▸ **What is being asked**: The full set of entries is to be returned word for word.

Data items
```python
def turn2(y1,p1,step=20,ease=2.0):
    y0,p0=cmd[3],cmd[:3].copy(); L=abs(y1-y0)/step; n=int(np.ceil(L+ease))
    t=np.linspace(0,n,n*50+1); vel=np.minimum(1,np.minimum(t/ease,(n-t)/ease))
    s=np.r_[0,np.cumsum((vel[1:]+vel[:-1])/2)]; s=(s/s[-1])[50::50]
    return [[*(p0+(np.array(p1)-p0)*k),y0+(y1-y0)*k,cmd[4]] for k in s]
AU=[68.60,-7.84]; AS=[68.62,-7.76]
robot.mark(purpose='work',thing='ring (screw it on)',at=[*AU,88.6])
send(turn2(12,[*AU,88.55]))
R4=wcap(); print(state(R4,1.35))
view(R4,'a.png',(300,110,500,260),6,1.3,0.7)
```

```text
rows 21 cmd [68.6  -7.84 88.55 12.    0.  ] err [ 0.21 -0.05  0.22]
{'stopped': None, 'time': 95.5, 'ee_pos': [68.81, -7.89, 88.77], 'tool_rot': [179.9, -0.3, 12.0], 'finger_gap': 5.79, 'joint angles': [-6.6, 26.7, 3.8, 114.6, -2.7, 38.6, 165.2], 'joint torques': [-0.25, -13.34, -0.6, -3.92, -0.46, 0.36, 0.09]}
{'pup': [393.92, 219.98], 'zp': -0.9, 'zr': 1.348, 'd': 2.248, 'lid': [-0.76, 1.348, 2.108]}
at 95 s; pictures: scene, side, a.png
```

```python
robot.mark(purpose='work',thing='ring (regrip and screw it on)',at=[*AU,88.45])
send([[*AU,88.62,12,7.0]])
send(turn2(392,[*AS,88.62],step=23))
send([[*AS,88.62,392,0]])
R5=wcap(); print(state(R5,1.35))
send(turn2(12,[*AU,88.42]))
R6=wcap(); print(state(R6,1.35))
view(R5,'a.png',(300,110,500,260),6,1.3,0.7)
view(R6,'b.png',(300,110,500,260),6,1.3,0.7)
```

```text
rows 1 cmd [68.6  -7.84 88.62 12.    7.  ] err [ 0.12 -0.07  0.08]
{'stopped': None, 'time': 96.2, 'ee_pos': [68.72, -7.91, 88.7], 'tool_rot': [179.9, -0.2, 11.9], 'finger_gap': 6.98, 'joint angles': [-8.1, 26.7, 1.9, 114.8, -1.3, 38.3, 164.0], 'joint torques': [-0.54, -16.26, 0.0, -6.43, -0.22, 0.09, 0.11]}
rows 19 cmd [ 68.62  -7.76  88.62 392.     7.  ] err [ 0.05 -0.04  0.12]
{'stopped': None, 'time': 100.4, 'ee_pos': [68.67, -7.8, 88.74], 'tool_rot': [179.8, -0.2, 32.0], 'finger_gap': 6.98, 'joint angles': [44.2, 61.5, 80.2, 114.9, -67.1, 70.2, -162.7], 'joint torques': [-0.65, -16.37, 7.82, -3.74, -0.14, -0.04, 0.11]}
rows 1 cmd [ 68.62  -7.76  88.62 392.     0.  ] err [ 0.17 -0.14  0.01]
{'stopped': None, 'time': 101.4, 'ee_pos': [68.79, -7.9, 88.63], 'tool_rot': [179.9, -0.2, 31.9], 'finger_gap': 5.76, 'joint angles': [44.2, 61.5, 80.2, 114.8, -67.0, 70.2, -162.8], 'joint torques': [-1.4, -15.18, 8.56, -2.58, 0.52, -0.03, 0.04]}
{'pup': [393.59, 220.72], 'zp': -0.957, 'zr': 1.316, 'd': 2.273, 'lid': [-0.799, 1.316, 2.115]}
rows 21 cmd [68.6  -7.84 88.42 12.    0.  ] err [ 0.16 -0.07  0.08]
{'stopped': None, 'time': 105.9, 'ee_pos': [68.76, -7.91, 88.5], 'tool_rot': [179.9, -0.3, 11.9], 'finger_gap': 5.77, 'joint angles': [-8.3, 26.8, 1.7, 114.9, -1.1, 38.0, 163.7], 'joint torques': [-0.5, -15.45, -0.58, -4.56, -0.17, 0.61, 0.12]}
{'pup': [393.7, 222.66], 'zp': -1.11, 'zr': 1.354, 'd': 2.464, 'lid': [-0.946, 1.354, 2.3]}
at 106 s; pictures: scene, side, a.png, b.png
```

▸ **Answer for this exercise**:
```python
def turn2(y1,p1,step=20,ease=2.0):
    y0,p0=cmd[3],cmd[:3].copy(); L=abs(y1-y0)/step; n=int(np.ceil(L+ease))
    t=np.linspace(0,n,n*50+1); vel=np.minimum(1,np.minimum(t/ease,(n-t)/ease))
    s=np.r_[0,np.cumsum((vel[1:]+vel[:-1])/2)]; s=(s/s[-1])[50::50]
    return [[*(p0+(np.array(p1)-p0)*k),y0+(y1-y0)*k,cmd[4]] for k in s]
AU=[68.60,-7.84]; AS=[68.62,-7.76]
robot.mark(purpose='work',thing='ring (screw it on)',at=[*AU,88.6])
send(turn2(12,[*AU,88.55]))
R4=wcap(); print(state(R4,1.35))
view(R4,'a.png',(300,110,500,260),6,1.3,0.7)
```

```text
rows 21 cmd [68.6  -7.84 88.55 12.    0.  ] err [ 0.21 -0.05  0.22]
{'stopped': None, 'time': 95.5, 'ee_pos': [68.81, -7.89, 88.77], 'tool_rot': [179.9, -0.3, 12.0], 'finger_gap': 5.79, 'joint angles': [-6.6, 26.7, 3.8, 114.6, -2.7, 38.6, 165.2], 'joint torques': [-0.25, -13.34, -0.6, -3.92, -0.46, 0.36, 0.09]}
{'pup': [393.92, 219.98], 'zp': -0.9, 'zr': 1.348, 'd': 2.248, 'lid': [-0.76, 1.348, 2.108]}
at 95 s; pictures: scene, side, a.png
```

```python
robot.mark(purpose='work',thing='ring (regrip and screw it on)',at=[*AU,88.45])
send([[*AU,88.62,12,7.0]])
send(turn2(392,[*AS,88.62],step=23))
send([[*AS,88.62,392,0]])
R5=wcap(); print(state(R5,1.35))
send(turn2(12,[*AU,88.42]))
R6=wcap(); print(state(R6,1.35))
view(R5,'a.png',(300,110,500,260),6,1.3,0.7)
view(R6,'b.png',(300,110,500,260),6,1.3,0.7)
```

```text
rows 1 cmd [68.6  -7.84 88.62 12.    7.  ] err [ 0.12 -0.07  0.08]
{'stopped': None, 'time': 96.2, 'ee_pos': [68.72, -7.91, 88.7], 'tool_rot': [179.9, -0.2, 11.9], 'finger_gap': 6.98, 'joint angles': [-8.1, 26.7, 1.9, 114.8, -1.3, 38.3, 164.0], 'joint torques': [-0.54, -16.26, 0.0, -6.43, -0.22, 0.09, 0.11]}
rows 19 cmd [ 68.62  -7.76  88.62 392.     7.  ] err [ 0.05 -0.04  0.12]
{'stopped': None, 'time': 100.4, 'ee_pos': [68.67, -7.8, 88.74], 'tool_rot': [179.8, -0.2, 32.0], 'finger_gap': 6.98, 'joint angles': [44.2, 61.5, 80.2, 114.9, -67.1, 70.2, -162.7], 'joint torques': [-0.65, -16.37, 7.82, -3.74, -0.14, -0.04, 0.11]}
rows 1 cmd [ 68.62  -7.76  88.62 392.     0.  ] err [ 0.17 -0.14  0.01]
{'stopped': None, 'time': 101.4, 'ee_pos': [68.79, -7.9, 88.63], 'tool_rot': [179.9, -0.2, 31.9], 'finger_gap': 5.76, 'joint angles': [44.2, 61.5, 80.2, 114.8, -67.0, 70.2, -162.8], 'joint torques': [-1.4, -15.18, 8.56, -2.58, 0.52, -0.03, 0.04]}
{'pup': [393.59, 220.72], 'zp': -0.957, 'zr': 1.316, 'd': 2.273, 'lid': [-0.799, 1.316, 2.115]}
rows 21 cmd [68.6  -7.84 88.42 12.    0.  ] err [ 0.16 -0.07  0.08]
{'stopped': None, 'time': 105.9, 'ee_pos': [68.76, -7.91, 88.5], 'tool_rot': [179.9, -0.3, 11.9], 'finger_gap': 5.77, 'joint angles': [-8.3, 26.8, 1.7, 114.9, -1.1, 38.0, 163.7], 'joint torques': [-0.5, -15.45, -0.58, -4.56, -0.17, 0.61, 0.12]}
{'pup': [393.7, 222.66], 'zp': -1.11, 'zr': 1.354, 'd': 2.464, 'lid': [-0.946, 1.354, 2.3]}
at 106 s; pictures: scene, side, a.png, b.png
```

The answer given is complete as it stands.